My father and his wife showed up as well, despite them not receiving an invitation, probably a result of me asking my younger brother to be part of the wedding party. I didn't have an issue with my father being present. It was his wife that I'd specifically wanted to exclude. My father shook my hand and handed me an envelope stuffed with cash. We hadn't spoken in several years, and it was awkward, the more so with his wife and her phony smile hovering alongside him, acting as if we were the best of friends and there'd never been the slightest bit of tension between us.

Shortly before the ceremony, my fiancée sent a message via her ex-roommate, now maid-of-honor. The couple she'd lived with during high school had come, without invitation, just as my father had. Did I have any issue with the husband walking her down the aisle?

We'd been having a difficult time trying to determine who she could ask to fill that role. She'd asked the dean of her college, but he had previous commitments and couldn't attend the service at all, which was quite a disappointment to my fiancée. We talked about dispensing with the tradition altogether, but that was another tradition she wanted to keep as part of our wedding ceremony. Having no one to escort her down the aisle seemed almost as sad as empty seats on her side of the aisle. She'd even asked my thoughts about my stepfather, then immediately withdrawn that suggestion following the blow-up between us. As of that morning, we still had no one. So, this unexpected arrival was good news.

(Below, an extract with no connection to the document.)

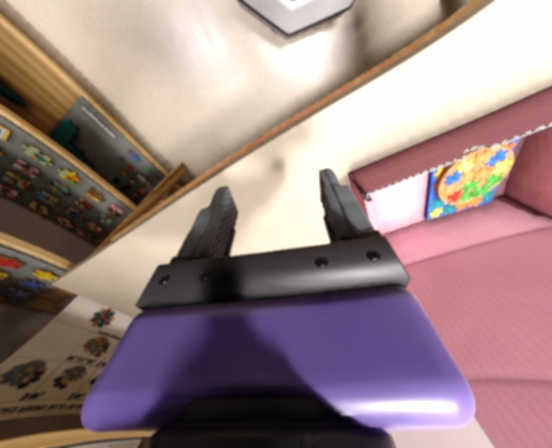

No. Of course, I had no objection.

Then time began to leap ahead. Next, I knew I was standing with my best man, my brother, and the minister of our church in front of people sitting on folding chairs in the middle of a field, with the sound of soft music playing in the background. My mother somehow managed to have her way with our minister, too, except that my fiancée had demanded that he was not to give any sermons or lead us in any prayers. He'd reluctantly agreed. He could pray silently, and that should be blessing enough.

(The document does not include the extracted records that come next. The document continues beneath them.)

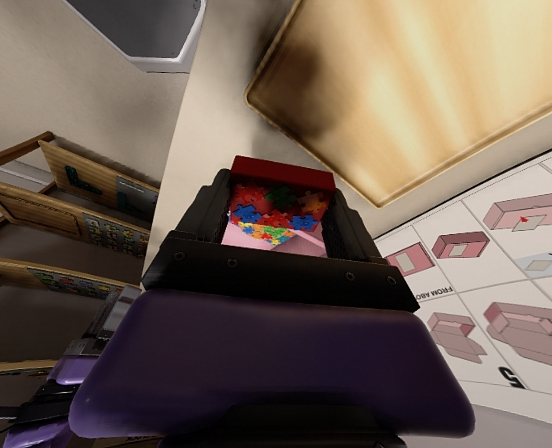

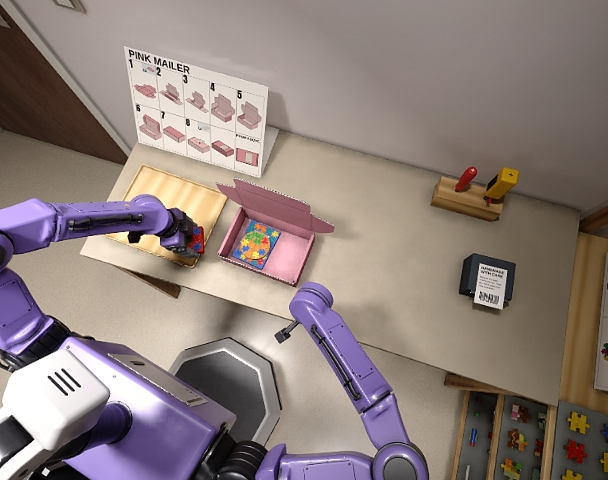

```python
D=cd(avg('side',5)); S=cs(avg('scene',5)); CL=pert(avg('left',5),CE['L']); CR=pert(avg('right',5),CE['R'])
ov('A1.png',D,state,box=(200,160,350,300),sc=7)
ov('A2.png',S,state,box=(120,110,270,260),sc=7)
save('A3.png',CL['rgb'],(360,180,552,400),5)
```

My fiancée's old high school friend appeared from behind the seats in the rear - the one my fiancée claimed was why we'd met. She was followed shortly by my fiancée's ex-roommate - who'd once tied a ribbon to the doorknob of their dorm room, so she could have sex with random guys that she'd just met, leaving my fiancée to figure out where else she could spend the night. Then the volume increased dramatically as the music my fiancée had chosen for her processional began to play, and she began to walk toward me on the arm of a man I'd never met.

Time took another leap, and there she stood beside me, both of us smiling nervously. We'd discussed whether I would be upset if she wore heels since she would have appeared considerably taller than me, but this became moot when she realized that she couldn't wear heels and walk across the grass and soft ground of the meadow without breaking an ankle. So, we were nearly eye to eye, and she was more stunning than ever.

Wow!

Then time raced. I heard the minister's words. I heard questions. I heard her reply. I said, "I do." Then I could kiss the bride. Before that moment, I felt that I was just there, floating above it all. But, at the meeting of our lips, I felt a warmth fill me, and time ceased as if we were alone in the world. Then I heard someone yell for us to get a room.

I don't think it felt entirely real for either of us, but we were married. My fiancée was now my wife. Then time leaped again, and we'd barely had time to talk to any of the guests at our wedding reception before they were rushing us out the door.

It was as if we were kicked out of our own party, which both of us were nervous about leaving now that we faced no more rules or restrictions and no reason to continue deluding ourselves that we weren't having sex. Even after months of struggling not to give in to our urges, feeling that it couldn't possibly be soon enough, now that it would be soon enough, I, at least, was already feeling anxious, afraid, and guilty about something we hadn't yet done. Supposedly now, with my mother's blessing.

Then, catching the evil twinkle in my sister's eye and seeing her nasty grin, I could practically hear the silent, mocking chant resonate through her skull as we were herded past her and out the door.